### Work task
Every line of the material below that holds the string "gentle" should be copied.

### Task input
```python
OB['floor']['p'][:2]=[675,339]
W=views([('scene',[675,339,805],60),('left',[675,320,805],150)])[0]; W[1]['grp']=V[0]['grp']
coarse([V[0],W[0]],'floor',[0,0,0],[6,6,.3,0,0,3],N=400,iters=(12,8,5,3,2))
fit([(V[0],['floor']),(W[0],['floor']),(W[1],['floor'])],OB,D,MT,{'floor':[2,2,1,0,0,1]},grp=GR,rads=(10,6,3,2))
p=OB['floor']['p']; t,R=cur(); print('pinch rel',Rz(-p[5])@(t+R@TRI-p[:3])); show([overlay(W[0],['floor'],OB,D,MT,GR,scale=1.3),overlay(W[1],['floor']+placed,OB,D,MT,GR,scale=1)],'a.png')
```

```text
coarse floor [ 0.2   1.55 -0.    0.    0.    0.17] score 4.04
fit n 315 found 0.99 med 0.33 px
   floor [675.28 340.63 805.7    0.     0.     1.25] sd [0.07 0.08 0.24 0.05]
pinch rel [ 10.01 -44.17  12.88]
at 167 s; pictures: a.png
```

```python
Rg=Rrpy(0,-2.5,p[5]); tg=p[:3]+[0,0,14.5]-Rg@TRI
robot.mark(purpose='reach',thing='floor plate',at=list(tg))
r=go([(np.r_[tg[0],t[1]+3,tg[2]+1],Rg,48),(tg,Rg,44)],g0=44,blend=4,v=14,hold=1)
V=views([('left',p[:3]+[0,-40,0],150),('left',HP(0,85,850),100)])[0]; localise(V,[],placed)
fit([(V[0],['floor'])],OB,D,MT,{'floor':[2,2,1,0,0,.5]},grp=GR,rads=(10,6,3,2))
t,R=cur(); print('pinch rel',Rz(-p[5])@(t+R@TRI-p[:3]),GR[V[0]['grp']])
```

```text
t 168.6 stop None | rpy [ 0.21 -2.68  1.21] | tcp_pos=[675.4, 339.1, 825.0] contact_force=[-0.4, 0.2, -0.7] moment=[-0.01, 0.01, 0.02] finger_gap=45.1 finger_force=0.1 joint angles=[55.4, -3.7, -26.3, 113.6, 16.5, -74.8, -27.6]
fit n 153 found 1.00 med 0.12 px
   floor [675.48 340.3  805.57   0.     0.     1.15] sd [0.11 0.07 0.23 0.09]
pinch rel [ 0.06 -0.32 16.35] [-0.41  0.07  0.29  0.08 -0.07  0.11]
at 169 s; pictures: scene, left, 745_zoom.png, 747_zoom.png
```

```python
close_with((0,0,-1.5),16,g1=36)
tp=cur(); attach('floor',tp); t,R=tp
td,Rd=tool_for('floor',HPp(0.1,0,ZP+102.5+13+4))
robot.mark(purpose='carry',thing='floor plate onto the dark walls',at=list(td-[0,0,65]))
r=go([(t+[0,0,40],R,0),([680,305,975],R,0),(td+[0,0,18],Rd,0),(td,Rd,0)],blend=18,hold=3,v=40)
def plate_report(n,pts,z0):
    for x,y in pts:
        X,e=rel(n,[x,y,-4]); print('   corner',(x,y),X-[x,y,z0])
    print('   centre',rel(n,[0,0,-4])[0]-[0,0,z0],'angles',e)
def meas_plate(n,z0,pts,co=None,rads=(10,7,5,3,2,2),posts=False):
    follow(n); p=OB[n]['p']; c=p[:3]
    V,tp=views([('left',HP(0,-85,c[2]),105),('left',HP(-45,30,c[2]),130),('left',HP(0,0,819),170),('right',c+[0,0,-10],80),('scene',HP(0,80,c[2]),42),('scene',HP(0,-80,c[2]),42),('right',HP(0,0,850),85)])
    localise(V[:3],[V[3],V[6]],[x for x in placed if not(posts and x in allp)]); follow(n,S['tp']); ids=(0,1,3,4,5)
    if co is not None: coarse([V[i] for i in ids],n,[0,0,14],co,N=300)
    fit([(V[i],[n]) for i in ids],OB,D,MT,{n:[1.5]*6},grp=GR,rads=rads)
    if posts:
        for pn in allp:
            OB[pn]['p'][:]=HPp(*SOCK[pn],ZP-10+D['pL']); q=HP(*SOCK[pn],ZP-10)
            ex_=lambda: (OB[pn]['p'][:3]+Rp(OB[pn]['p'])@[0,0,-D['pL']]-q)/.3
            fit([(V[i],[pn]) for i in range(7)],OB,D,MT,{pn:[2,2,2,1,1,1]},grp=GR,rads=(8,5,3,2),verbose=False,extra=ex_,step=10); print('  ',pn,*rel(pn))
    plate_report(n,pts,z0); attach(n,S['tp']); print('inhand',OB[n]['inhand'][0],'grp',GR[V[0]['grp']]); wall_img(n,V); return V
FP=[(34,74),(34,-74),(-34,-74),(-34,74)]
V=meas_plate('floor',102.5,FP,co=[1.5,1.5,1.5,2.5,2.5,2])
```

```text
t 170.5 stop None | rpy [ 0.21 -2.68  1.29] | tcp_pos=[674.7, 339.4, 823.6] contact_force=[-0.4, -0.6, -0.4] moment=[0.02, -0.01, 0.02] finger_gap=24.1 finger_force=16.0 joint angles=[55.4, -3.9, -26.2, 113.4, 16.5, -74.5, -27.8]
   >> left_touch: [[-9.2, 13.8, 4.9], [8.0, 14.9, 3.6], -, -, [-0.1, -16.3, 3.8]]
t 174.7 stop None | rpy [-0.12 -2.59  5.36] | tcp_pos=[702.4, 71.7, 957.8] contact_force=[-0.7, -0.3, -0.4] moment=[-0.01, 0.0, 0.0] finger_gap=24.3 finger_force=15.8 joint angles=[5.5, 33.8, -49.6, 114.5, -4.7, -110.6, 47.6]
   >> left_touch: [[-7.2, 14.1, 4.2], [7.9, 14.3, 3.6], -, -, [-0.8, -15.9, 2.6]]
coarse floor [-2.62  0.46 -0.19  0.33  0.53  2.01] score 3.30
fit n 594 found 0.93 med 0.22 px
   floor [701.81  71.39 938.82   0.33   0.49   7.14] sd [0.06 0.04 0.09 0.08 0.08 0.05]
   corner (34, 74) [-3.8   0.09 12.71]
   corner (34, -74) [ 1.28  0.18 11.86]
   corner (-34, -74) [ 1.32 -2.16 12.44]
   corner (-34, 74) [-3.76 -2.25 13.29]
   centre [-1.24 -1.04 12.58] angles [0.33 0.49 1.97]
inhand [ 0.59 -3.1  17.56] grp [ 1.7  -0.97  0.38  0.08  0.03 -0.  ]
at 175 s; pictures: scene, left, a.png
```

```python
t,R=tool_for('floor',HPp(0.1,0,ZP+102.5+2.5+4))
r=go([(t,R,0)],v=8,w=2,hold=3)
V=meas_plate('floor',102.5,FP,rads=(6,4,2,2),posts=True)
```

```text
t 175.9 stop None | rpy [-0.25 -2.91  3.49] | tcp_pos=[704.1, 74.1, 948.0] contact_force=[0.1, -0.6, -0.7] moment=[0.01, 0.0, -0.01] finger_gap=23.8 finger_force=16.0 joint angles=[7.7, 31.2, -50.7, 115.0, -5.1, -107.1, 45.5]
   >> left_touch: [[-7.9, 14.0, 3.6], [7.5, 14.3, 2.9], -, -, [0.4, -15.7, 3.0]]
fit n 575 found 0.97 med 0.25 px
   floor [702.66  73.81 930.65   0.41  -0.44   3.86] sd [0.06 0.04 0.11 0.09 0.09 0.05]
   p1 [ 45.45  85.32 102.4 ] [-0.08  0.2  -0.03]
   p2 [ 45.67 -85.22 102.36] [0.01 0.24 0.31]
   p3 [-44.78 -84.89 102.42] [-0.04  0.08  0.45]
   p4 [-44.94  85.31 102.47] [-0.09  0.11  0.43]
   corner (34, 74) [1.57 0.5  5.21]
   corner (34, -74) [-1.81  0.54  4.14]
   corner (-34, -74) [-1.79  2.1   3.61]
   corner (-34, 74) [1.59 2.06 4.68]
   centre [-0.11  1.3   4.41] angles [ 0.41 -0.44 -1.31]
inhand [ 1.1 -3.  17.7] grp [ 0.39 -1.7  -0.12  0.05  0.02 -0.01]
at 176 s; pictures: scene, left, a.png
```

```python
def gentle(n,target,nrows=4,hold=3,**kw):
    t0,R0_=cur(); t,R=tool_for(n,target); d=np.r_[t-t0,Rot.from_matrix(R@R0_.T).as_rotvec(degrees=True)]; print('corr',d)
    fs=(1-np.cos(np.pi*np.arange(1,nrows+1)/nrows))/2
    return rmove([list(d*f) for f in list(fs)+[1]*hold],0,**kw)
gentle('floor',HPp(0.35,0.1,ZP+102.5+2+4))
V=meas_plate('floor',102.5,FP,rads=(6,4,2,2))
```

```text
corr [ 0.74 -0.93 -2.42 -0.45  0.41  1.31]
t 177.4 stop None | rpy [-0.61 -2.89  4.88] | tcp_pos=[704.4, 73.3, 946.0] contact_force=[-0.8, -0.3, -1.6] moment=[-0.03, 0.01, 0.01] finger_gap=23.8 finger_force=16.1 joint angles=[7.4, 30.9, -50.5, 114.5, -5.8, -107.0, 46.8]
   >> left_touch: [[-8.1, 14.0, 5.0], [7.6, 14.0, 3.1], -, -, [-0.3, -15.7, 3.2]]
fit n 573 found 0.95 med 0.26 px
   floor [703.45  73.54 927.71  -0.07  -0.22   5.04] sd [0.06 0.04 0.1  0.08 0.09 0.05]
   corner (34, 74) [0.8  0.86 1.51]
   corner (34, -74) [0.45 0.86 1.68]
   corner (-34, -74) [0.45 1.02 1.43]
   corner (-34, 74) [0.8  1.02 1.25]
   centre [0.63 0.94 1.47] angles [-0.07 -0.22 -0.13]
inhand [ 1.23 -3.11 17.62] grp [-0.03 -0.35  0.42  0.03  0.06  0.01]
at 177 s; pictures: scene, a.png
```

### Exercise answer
def gentle(n,target,nrows=4,hold=3,**kw):
gentle('floor',HPp(0.35,0.1,ZP+102.5+2+4))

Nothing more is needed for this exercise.